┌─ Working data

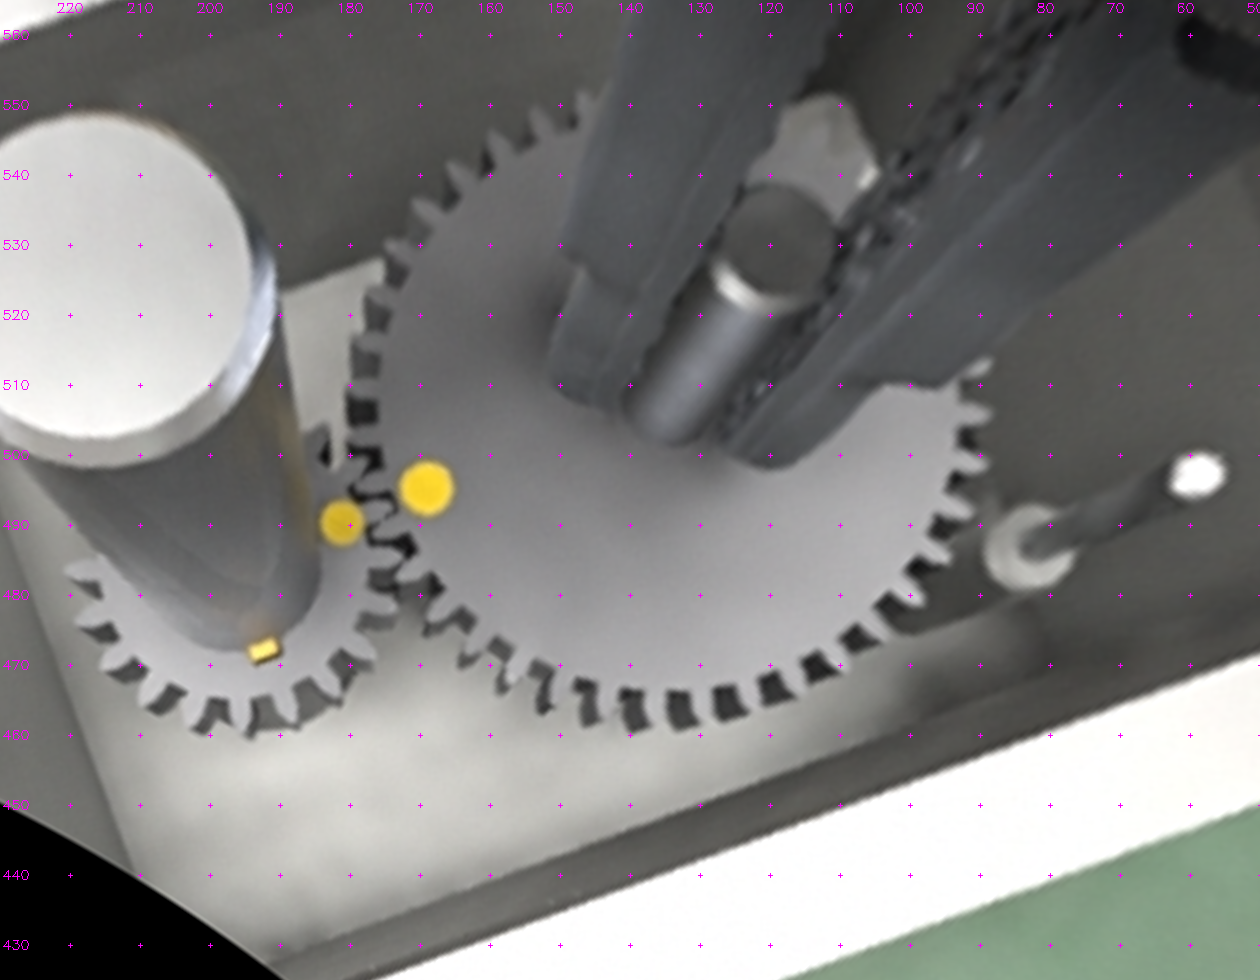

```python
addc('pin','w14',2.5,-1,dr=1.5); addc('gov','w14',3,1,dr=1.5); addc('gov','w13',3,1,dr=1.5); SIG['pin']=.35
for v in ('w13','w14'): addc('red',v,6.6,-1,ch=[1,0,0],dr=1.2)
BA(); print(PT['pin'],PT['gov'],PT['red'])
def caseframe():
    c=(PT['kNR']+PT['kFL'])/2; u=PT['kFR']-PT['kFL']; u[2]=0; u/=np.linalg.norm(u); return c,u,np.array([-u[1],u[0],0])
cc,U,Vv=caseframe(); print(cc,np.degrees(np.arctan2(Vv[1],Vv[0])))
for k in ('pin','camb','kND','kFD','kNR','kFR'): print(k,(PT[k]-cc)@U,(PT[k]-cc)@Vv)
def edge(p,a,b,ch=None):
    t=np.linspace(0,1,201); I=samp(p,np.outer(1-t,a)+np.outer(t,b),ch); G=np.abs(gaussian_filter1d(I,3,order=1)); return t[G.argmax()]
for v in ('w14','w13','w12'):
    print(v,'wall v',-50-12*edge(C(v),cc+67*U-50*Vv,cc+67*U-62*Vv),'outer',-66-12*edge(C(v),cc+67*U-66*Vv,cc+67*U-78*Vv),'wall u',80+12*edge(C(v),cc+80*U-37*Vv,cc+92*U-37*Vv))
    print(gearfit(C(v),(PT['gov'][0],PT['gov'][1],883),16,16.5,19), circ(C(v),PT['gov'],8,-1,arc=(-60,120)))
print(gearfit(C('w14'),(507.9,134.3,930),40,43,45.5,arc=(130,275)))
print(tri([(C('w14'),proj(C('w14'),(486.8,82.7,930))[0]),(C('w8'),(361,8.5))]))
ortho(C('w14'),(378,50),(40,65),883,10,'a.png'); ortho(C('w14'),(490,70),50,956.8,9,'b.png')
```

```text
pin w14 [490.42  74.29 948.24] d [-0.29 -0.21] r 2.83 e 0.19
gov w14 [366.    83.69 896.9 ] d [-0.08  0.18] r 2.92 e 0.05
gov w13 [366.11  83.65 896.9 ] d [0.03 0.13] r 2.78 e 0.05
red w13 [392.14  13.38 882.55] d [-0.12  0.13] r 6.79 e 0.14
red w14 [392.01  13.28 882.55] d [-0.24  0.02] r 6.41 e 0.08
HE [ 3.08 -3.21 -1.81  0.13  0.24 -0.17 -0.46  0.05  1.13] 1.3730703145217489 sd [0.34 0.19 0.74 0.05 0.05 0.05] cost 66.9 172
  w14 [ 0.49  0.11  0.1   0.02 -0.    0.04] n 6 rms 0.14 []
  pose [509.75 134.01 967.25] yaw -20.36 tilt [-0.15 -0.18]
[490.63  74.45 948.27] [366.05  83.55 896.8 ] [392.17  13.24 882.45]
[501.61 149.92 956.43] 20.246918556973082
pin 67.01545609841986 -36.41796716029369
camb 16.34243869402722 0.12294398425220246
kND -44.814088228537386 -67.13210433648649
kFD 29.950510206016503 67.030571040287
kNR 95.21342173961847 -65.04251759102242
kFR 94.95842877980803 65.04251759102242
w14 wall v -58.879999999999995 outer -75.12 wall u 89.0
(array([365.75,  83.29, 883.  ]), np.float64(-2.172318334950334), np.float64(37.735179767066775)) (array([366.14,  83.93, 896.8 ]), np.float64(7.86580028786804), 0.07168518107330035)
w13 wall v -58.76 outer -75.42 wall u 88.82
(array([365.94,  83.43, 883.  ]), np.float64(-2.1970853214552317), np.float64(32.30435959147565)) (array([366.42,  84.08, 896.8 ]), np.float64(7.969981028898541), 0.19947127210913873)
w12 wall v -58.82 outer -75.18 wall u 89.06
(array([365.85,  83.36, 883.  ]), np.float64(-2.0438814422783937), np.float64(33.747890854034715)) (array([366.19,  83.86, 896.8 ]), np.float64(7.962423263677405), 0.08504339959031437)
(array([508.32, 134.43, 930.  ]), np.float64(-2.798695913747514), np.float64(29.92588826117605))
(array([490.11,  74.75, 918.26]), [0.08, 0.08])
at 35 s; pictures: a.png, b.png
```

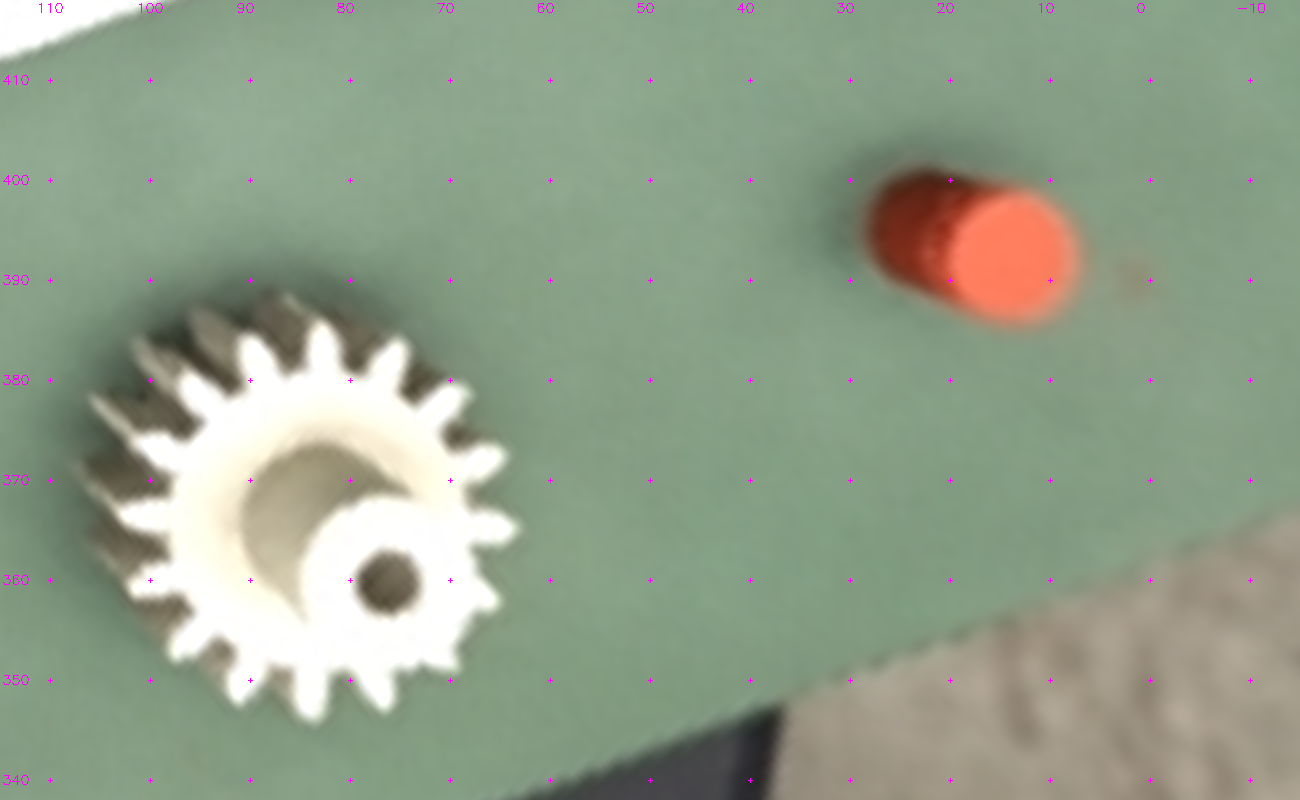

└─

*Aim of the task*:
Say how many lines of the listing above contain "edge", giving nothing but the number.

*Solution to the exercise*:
2